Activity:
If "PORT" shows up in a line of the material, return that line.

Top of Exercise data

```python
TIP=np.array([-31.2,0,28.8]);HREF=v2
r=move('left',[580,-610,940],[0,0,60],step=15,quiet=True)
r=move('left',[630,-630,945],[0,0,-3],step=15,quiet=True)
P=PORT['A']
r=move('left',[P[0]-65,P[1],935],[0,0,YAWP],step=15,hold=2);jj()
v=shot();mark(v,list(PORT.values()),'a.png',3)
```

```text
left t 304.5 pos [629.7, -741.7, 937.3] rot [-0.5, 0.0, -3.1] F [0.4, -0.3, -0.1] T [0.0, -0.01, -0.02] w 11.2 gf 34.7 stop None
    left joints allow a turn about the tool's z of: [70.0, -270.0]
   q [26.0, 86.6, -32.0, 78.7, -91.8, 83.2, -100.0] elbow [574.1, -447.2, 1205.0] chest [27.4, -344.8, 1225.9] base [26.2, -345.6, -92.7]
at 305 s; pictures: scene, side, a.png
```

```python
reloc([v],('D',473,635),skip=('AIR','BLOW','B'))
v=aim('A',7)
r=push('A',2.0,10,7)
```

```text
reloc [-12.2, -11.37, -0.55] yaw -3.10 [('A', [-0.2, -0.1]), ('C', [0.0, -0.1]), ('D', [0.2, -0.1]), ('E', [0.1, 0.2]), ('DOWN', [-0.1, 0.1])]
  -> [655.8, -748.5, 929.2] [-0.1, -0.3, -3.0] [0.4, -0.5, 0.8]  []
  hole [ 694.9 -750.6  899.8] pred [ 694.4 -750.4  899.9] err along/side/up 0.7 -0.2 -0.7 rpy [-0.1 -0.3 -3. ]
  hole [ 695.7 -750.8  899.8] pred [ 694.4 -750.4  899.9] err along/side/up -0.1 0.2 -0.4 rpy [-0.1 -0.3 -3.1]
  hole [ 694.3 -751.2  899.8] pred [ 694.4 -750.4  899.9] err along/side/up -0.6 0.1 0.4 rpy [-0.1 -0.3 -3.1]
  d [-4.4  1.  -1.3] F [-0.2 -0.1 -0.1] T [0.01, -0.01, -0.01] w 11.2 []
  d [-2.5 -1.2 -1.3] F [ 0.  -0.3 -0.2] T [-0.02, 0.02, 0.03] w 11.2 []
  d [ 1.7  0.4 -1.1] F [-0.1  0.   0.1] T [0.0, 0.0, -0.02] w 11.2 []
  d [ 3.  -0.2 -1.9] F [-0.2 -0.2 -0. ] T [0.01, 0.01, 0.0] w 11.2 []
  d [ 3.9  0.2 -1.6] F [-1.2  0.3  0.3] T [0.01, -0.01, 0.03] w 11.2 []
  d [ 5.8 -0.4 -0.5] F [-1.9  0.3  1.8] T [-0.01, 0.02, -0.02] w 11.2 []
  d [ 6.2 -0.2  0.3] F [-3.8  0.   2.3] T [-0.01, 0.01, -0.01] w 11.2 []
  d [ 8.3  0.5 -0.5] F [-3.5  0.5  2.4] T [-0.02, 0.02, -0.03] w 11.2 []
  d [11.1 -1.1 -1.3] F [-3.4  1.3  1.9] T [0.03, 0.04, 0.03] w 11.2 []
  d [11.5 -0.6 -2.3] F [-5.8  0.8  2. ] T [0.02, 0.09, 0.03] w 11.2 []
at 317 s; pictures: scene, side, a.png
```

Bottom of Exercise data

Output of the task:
P=PORT['A']
v=shot();mark(v,list(PORT.values()),'a.png',3)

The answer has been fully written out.